4:3 Conclusions – Graded Exercise Therapy (GET)
We conclude that GET should be withdrawn with immediate effect as a primary intervention for everyone with ME/CFS.
One of the main factors that led to patients reporting that GET was inappropriate was the very nature of GET itself, especially when it was used on the basis that there is no underlying physical cause for the symptoms, and that patients are basically ill because of inactivity and deconditioning.
A significant number of patients had been given advice on exercise and activity management that was judged harmful with symptoms having become worse or much worse and leading to relapse. And it is worth noting that despite current NICE recommendations, a significant number of severe-to-very severe patients were recommended GET by practitioners and/or had taken part in GET courses.
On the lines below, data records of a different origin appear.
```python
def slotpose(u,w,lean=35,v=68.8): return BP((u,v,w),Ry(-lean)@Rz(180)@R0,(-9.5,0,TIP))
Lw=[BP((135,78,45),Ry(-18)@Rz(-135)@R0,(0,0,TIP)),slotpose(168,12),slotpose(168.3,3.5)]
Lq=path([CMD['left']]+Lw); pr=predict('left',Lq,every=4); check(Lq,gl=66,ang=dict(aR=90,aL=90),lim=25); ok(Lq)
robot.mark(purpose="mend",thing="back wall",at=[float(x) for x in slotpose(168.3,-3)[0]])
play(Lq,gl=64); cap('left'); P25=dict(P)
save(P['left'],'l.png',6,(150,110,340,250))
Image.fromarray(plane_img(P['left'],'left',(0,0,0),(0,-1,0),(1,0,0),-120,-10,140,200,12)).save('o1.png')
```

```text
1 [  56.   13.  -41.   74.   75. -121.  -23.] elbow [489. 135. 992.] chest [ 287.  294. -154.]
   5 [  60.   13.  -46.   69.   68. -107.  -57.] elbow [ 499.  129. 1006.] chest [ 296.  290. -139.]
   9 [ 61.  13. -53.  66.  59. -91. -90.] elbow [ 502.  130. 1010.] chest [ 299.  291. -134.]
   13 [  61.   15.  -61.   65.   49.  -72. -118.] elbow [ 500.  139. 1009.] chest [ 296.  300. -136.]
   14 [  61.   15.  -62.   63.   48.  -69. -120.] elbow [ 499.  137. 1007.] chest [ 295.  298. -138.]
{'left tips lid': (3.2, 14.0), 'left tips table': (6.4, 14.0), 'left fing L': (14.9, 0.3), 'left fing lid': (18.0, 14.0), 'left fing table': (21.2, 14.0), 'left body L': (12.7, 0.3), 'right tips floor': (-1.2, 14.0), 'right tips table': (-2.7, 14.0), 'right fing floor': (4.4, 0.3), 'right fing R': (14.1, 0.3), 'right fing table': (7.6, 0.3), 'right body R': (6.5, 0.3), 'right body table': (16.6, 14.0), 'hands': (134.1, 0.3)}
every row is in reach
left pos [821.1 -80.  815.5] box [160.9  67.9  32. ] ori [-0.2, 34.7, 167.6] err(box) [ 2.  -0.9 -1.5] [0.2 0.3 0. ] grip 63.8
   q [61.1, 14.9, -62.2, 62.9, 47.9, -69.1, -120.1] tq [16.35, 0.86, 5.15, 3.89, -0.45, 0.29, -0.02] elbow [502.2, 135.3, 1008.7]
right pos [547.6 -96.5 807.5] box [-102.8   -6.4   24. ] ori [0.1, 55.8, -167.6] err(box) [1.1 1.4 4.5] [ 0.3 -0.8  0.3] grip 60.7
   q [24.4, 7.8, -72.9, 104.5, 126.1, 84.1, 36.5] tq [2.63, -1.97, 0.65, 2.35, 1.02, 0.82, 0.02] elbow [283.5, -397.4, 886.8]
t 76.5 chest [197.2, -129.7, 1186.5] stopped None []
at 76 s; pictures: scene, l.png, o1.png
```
The other major factor contributing to poor outcomes was the incorrect belief held by some practitioners that ME/CFS is a psychological condition leading to erroneous advice that exercise could overcome the illness if only patients would ‘push through’ worsening symptoms.
When it comes to prescribing any form of exercise, health professionals should be doing so with the same degree of caution that would apply to a drug intervention. Clearly that does not often happen with GET. A very significant number of patients had been given advice on exercise and activity management that was not appropriate to the extent of their disability and which resulted in harm.
We recognise that it is impossible for all treatments for a disease to be free from side-effects, but if GET was a licensed medication we believe the number of people reporting significant adverse effects would lead to a review of its use by regulatory authorities.
As a physical exercise-based therapy, GET may be of benefit to a sub-group who come under the ME/CFS umbrella and are able to tolerate regular and progressive increases in some form of aerobic activity, irrespective of their symptoms. However, identifying a patient who could come within that sub-group is problematic and not possible at present.
Some patients indicated that they had been on a course which had a gentle approach of graded activity rather than a more robust and structured approach of graded physical exercise. There were some reports that patients were told they should not exercise when they felt too unwell to do so. These led, for some, to an improvement in symptoms or to symptoms remaining unaffected.
However, we conclude that GET, as it is currently being delivered, cannot be regarded as a safe and effective form of treatment for the majority of people with ME/CFS. The fact that many people, including those who consider themselves severely affected, are being referred to specialist services for an intervention that makes them either worse or much worse is clearly unacceptable and in many cases dangerous.
GET should therefore be withdrawn by NICE and from NHS specialist services as a ‘one size fits all’ recommended treatment with immediate effect for everyone who has a diagnosis of ME/CFS. This advice should remain until there are reliable methods for determining which people who come under the ME/CFS umbrella are likely to find that GET is a safe and effective form of management.
The concerns about GET as practiced outside research conditions and consistently expressed in this and other patient surveys are well founded (see Key Findings 3:7 and Appendix 6).